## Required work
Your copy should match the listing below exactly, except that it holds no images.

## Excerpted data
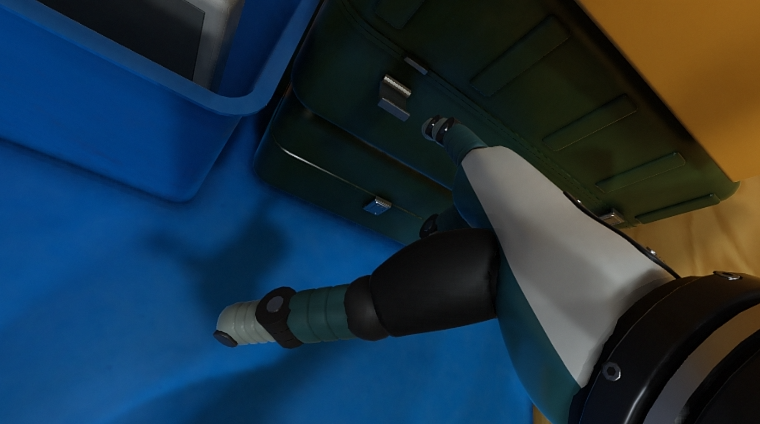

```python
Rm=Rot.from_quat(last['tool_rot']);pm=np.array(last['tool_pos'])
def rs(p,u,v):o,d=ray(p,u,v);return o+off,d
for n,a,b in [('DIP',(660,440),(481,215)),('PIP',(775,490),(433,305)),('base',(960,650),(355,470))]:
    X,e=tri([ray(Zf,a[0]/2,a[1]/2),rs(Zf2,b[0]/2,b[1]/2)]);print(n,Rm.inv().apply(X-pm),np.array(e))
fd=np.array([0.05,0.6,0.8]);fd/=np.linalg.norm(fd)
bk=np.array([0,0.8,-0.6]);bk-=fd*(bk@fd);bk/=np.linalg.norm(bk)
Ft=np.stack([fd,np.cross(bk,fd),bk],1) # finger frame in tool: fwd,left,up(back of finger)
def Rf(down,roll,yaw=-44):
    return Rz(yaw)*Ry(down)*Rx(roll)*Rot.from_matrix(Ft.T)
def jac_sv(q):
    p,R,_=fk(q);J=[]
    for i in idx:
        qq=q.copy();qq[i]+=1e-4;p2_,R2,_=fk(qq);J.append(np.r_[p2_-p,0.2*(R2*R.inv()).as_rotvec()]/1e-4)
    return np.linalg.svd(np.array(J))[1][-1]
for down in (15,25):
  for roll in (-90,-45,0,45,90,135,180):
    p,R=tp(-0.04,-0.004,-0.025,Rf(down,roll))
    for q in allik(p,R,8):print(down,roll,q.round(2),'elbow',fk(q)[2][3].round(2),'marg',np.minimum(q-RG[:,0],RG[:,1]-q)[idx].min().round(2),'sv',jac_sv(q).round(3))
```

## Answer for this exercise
```python
Rm=Rot.from_quat(last['tool_rot']);pm=np.array(last['tool_pos'])
def rs(p,u,v):o,d=ray(p,u,v);return o+off,d
for n,a,b in [('DIP',(660,440),(481,215)),('PIP',(775,490),(433,305)),('base',(960,650),(355,470))]:
    X,e=tri([ray(Zf,a[0]/2,a[1]/2),rs(Zf2,b[0]/2,b[1]/2)]);print(n,Rm.inv().apply(X-pm),np.array(e))
fd=np.array([0.05,0.6,0.8]);fd/=np.linalg.norm(fd)
bk=np.array([0,0.8,-0.6]);bk-=fd*(bk@fd);bk/=np.linalg.norm(bk)
Ft=np.stack([fd,np.cross(bk,fd),bk],1) # finger frame in tool: fwd,left,up(back of finger)
def Rf(down,roll,yaw=-44):
    return Rz(yaw)*Ry(down)*Rx(roll)*Rot.from_matrix(Ft.T)
def jac_sv(q):
    p,R,_=fk(q);J=[]
    for i in idx:
        qq=q.copy();qq[i]+=1e-4;p2_,R2,_=fk(qq);J.append(np.r_[p2_-p,0.2*(R2*R.inv()).as_rotvec()]/1e-4)
    return np.linalg.svd(np.array(J))[1][-1]
for down in (15,25):
  for roll in (-90,-45,0,45,90,135,180):
    p,R=tp(-0.04,-0.004,-0.025,Rf(down,roll))
    for q in allik(p,R,8):print(down,roll,q.round(2),'elbow',fk(q)[2][3].round(2),'marg',np.minimum(q-RG[:,0],RG[:,1]-q)[idx].min().round(2),'sv',jac_sv(q).round(3))
```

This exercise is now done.